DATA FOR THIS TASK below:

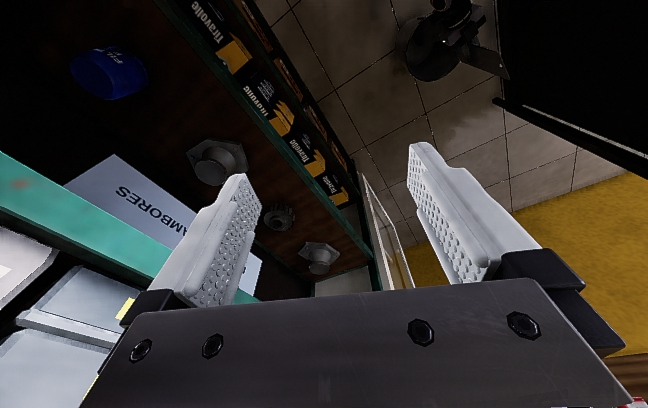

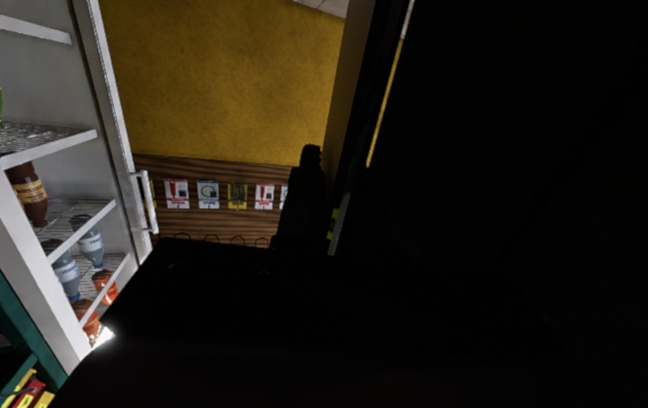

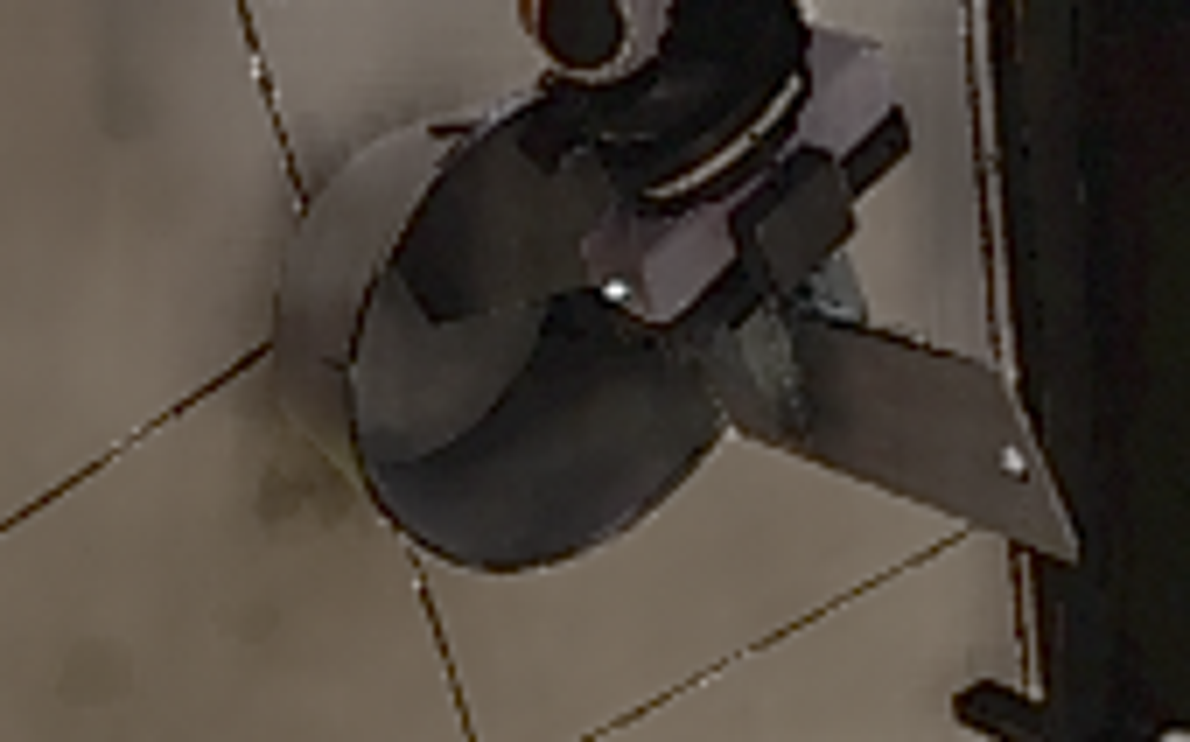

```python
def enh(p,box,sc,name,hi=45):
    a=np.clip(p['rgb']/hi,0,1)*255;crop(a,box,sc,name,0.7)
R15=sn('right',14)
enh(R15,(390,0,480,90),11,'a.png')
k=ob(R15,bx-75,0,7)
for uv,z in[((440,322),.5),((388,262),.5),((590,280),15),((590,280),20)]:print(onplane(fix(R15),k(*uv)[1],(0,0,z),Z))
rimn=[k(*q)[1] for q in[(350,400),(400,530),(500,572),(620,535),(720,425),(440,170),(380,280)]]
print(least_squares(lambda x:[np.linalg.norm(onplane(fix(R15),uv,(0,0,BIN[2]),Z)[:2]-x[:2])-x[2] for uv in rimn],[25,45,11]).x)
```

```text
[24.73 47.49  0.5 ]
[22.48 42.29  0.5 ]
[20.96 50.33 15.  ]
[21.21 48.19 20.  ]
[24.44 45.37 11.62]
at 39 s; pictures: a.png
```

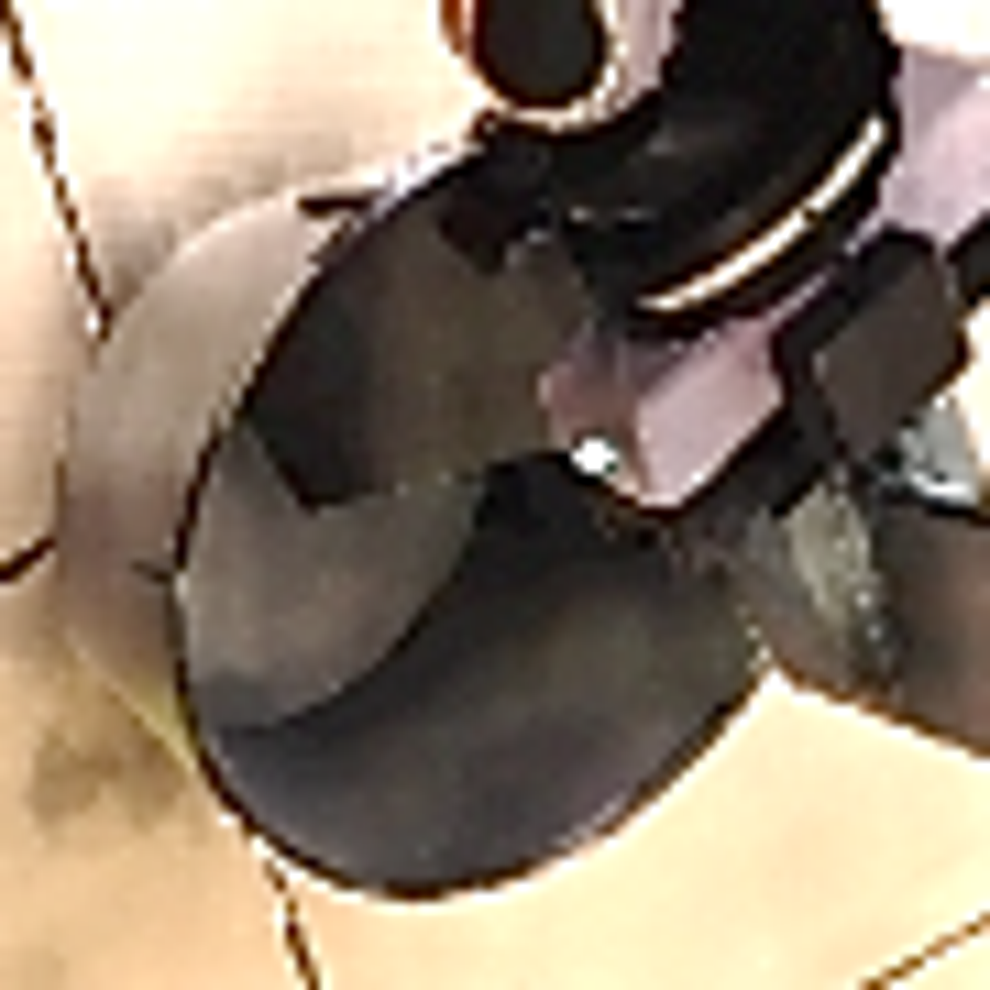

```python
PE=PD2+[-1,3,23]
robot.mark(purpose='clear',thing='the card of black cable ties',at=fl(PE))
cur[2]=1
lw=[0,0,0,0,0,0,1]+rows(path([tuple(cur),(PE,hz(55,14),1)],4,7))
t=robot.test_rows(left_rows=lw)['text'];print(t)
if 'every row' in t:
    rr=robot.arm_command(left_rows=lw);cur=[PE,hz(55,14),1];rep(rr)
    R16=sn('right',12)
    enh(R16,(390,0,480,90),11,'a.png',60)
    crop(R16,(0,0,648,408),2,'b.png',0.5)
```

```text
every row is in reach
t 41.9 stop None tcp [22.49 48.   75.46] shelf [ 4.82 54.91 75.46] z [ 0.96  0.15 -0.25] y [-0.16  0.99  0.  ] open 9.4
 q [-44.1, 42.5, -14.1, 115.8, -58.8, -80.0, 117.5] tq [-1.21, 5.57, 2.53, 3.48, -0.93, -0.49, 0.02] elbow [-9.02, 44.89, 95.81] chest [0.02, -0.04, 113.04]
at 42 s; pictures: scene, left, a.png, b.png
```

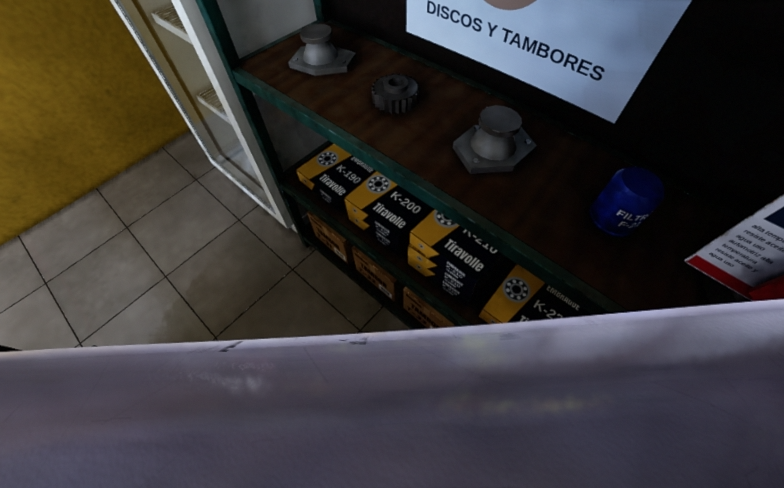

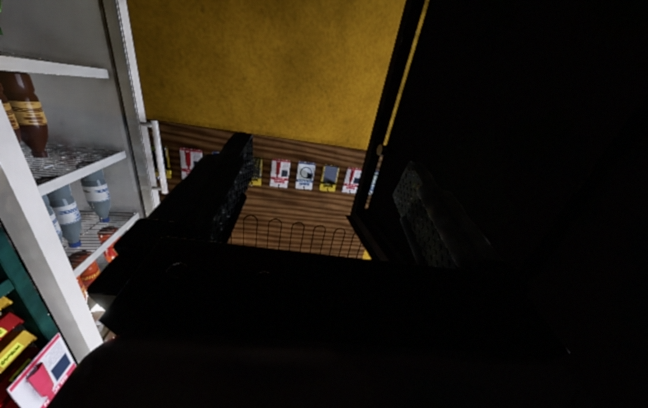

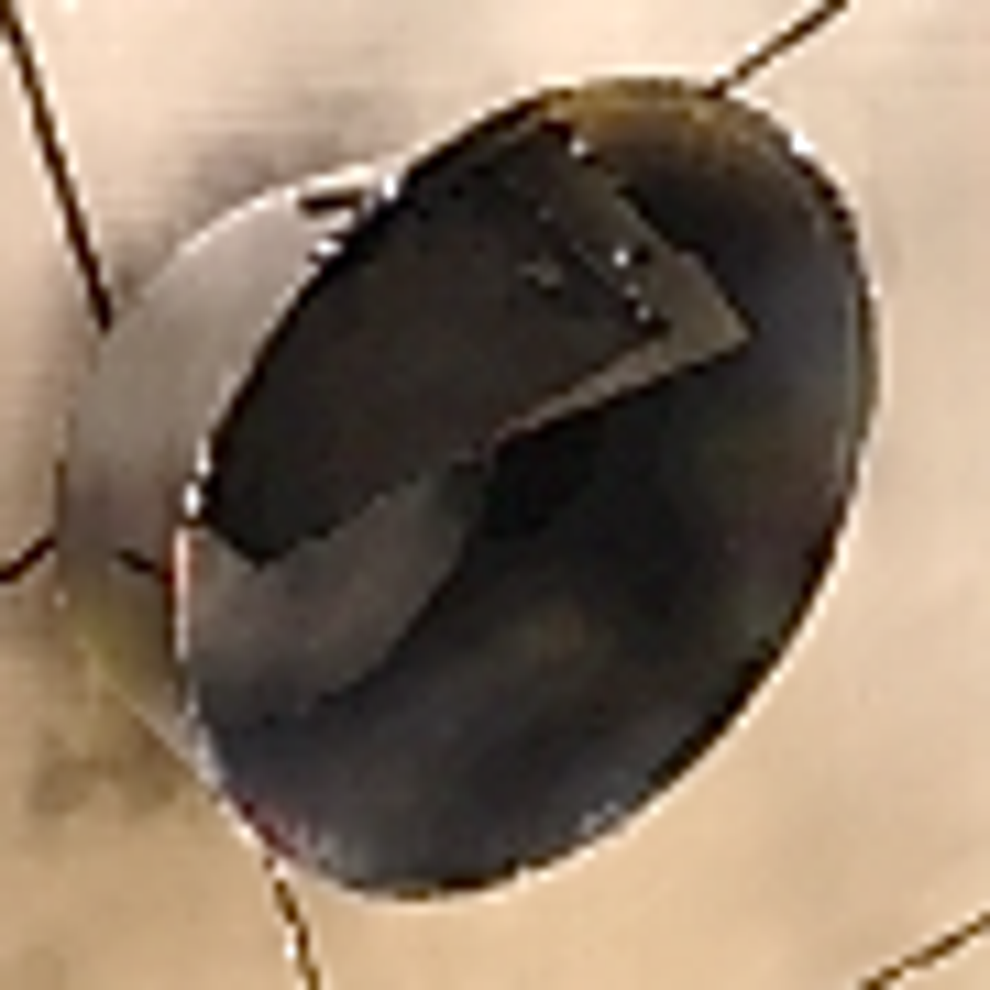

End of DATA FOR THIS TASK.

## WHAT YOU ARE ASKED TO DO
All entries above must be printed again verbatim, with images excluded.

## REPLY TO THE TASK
```python
def enh(p,box,sc,name,hi=45):
    a=np.clip(p['rgb']/hi,0,1)*255;crop(a,box,sc,name,0.7)
R15=sn('right',14)
enh(R15,(390,0,480,90),11,'a.png')
k=ob(R15,bx-75,0,7)
for uv,z in[((440,322),.5),((388,262),.5),((590,280),15),((590,280),20)]:print(onplane(fix(R15),k(*uv)[1],(0,0,z),Z))
rimn=[k(*q)[1] for q in[(350,400),(400,530),(500,572),(620,535),(720,425),(440,170),(380,280)]]
print(least_squares(lambda x:[np.linalg.norm(onplane(fix(R15),uv,(0,0,BIN[2]),Z)[:2]-x[:2])-x[2] for uv in rimn],[25,45,11]).x)
```

```text
[24.73 47.49  0.5 ]
[22.48 42.29  0.5 ]
[20.96 50.33 15.  ]
[21.21 48.19 20.  ]
[24.44 45.37 11.62]
at 39 s; pictures: a.png
```


```python
PE=PD2+[-1,3,23]
robot.mark(purpose='clear',thing='the card of black cable ties',at=fl(PE))
cur[2]=1
lw=[0,0,0,0,0,0,1]+rows(path([tuple(cur),(PE,hz(55,14),1)],4,7))
t=robot.test_rows(left_rows=lw)['text'];print(t)
if 'every row' in t:
    rr=robot.arm_command(left_rows=lw);cur=[PE,hz(55,14),1];rep(rr)
    R16=sn('right',12)
    enh(R16,(390,0,480,90),11,'a.png',60)
    crop(R16,(0,0,648,408),2,'b.png',0.5)
```

```text
every row is in reach
t 41.9 stop None tcp [22.49 48.   75.46] shelf [ 4.82 54.91 75.46] z [ 0.96  0.15 -0.25] y [-0.16  0.99  0.  ] open 9.4
 q [-44.1, 42.5, -14.1, 115.8, -58.8, -80.0, 117.5] tq [-1.21, 5.57, 2.53, 3.48, -0.93, -0.49, 0.02] elbow [-9.02, 44.89, 95.81] chest [0.02, -0.04, 113.04]
at 42 s; pictures: scene, left, a.png, b.png
```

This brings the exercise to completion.